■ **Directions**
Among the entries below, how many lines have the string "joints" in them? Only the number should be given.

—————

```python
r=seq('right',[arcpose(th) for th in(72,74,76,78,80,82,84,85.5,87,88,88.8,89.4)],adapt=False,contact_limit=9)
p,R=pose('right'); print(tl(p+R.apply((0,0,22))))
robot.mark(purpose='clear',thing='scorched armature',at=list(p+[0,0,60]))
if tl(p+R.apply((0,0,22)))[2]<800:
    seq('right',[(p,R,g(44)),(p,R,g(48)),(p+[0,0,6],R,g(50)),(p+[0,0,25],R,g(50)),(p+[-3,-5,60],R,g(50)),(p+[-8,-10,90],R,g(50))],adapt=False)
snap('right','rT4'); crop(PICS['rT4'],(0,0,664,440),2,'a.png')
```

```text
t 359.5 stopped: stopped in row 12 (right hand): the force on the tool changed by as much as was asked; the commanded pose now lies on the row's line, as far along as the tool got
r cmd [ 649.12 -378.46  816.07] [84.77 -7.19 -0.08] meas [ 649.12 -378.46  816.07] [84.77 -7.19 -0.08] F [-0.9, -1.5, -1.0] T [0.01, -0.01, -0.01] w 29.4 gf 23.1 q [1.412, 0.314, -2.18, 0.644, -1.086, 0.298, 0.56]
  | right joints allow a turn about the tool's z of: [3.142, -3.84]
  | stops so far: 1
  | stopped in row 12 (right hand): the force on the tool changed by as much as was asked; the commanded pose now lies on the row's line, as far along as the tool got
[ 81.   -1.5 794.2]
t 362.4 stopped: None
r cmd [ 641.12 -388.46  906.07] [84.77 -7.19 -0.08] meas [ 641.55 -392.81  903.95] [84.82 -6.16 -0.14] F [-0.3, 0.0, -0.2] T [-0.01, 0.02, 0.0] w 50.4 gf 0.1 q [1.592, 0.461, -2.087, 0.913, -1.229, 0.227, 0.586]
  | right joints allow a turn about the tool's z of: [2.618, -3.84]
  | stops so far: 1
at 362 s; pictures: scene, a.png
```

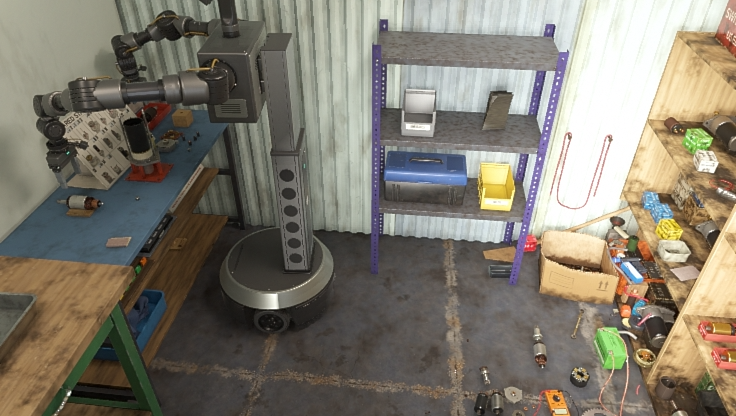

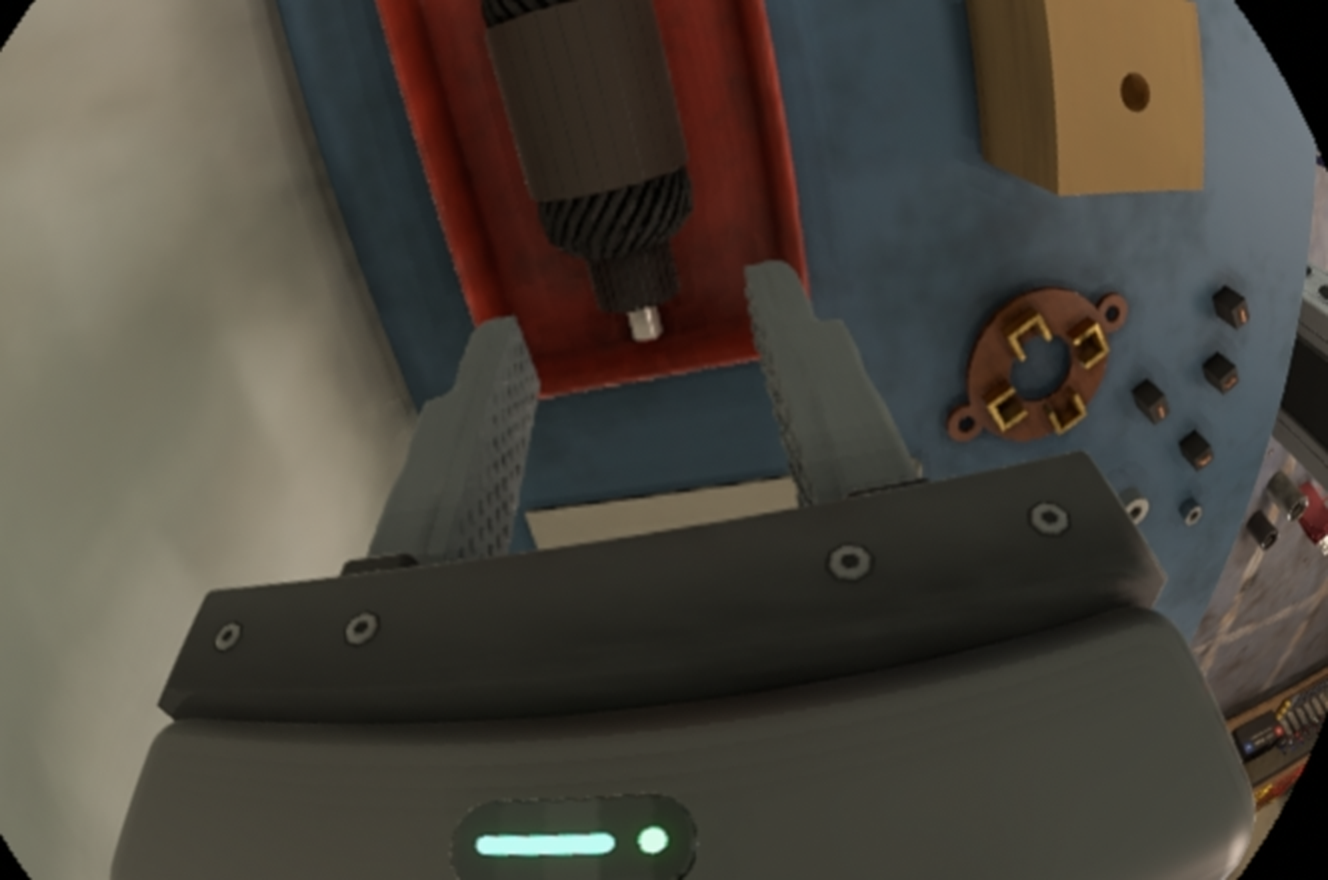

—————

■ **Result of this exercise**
2